In war there is no avoidance. In combat every second is precious. In war death is very real: real blood, real broken bones, real pain. In war the brutal truth is driven into you; there is no escape from its teachings. There is evil in the world which can’t be put out of one’s mind with pretenses and performances. In war you are programmed to stand and fight, to confront what is in front of you and make the best of your situation.
Waters lets us intuit from his episodes that, for the veteran, coming home is to encounter a continuing trauma of living with those who are deeply false to the truth and ignorant of love. Perhaps we may conclude from Waters’ novel that, for the veteran, there is a PTSD which starts with coming home and never goes away. Home is not really very homey to one who has fought a war.

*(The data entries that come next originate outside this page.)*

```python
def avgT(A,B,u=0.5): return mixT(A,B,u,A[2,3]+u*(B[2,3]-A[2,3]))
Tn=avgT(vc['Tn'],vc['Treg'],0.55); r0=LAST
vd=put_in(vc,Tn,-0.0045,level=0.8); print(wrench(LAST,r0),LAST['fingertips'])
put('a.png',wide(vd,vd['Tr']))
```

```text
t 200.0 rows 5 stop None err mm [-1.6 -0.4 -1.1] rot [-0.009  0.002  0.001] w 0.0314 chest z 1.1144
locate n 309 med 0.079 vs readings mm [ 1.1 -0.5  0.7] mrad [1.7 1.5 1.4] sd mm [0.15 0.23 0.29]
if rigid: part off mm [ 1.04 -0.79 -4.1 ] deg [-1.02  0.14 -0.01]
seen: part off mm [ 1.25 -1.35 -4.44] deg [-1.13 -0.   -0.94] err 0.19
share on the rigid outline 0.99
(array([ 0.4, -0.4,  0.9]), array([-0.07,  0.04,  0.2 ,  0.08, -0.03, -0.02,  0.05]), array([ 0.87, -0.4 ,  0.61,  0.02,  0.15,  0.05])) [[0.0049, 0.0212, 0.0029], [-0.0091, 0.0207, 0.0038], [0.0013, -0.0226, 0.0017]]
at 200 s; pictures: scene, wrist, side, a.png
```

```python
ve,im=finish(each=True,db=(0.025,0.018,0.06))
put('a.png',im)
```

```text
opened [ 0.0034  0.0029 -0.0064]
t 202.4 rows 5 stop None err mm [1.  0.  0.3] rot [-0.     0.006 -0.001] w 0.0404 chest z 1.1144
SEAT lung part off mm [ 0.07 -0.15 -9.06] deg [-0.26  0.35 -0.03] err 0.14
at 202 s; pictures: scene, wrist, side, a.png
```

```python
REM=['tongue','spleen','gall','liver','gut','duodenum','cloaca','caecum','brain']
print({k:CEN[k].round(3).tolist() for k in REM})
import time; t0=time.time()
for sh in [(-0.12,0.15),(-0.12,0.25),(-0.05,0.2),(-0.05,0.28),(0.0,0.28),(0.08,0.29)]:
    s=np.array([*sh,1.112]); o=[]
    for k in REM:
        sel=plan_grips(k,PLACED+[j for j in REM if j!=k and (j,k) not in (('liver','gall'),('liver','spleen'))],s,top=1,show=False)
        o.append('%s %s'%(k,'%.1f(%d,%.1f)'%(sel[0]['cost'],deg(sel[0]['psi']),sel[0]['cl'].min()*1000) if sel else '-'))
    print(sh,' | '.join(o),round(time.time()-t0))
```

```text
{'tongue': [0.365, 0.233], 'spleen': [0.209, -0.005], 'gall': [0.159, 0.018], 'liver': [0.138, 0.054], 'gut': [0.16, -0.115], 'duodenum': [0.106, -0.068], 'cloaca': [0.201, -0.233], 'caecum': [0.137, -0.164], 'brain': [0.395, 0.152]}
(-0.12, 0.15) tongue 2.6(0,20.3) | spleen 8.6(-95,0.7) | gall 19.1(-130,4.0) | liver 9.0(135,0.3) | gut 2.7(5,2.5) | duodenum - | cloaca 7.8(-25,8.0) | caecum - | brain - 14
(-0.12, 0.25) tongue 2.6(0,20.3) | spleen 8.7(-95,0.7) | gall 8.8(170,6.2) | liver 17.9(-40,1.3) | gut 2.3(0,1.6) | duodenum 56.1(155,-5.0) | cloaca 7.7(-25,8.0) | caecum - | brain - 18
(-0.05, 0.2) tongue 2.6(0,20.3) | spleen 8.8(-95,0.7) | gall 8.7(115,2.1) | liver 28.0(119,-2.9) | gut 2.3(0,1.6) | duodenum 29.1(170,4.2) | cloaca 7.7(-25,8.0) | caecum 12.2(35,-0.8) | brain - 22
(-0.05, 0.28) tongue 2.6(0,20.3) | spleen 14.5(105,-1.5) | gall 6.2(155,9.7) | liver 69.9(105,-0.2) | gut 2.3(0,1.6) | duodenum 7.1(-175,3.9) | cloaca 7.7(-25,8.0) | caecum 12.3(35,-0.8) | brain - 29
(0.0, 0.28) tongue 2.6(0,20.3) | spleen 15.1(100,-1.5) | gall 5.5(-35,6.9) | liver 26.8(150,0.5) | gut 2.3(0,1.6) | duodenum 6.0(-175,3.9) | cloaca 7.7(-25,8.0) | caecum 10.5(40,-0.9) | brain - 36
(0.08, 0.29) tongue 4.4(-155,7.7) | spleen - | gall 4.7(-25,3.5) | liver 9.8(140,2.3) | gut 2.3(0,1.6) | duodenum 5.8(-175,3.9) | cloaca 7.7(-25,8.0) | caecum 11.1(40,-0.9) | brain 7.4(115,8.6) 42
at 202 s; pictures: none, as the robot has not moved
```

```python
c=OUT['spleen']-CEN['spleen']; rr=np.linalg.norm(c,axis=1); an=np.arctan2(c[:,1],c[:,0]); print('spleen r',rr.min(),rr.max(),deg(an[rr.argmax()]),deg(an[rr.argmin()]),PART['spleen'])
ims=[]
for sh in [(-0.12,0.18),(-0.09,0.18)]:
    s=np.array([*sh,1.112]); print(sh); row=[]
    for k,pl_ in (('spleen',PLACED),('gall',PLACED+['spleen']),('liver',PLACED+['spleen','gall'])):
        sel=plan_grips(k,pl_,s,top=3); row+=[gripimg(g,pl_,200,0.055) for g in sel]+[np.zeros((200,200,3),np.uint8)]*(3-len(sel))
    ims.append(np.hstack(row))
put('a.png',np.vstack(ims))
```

In 2023, Vietnam vets still say to each other when they meet “Welcome Home!” Veterans of that war knew there was something wrong about the society to which they returned. Perhaps this hollow greeting lends insight into the final scene of River City One. A man comes face-to-face with emptiness but still, he has a choice. The shadow falls between him and the world that awaits.
Stephen B. Young served in the Civil Operations and Rural Development Support (CORDS) program in South Vietnam as a deputy district advisor. He is the author of The Theory and Practice of Associative Power: CORDS in the Villages of Vietnam 1967-1972. Currently, he is the global executive director of the Caux Round Table for Moral Capitalism. His most recent book is Kissinger’s Betrayal.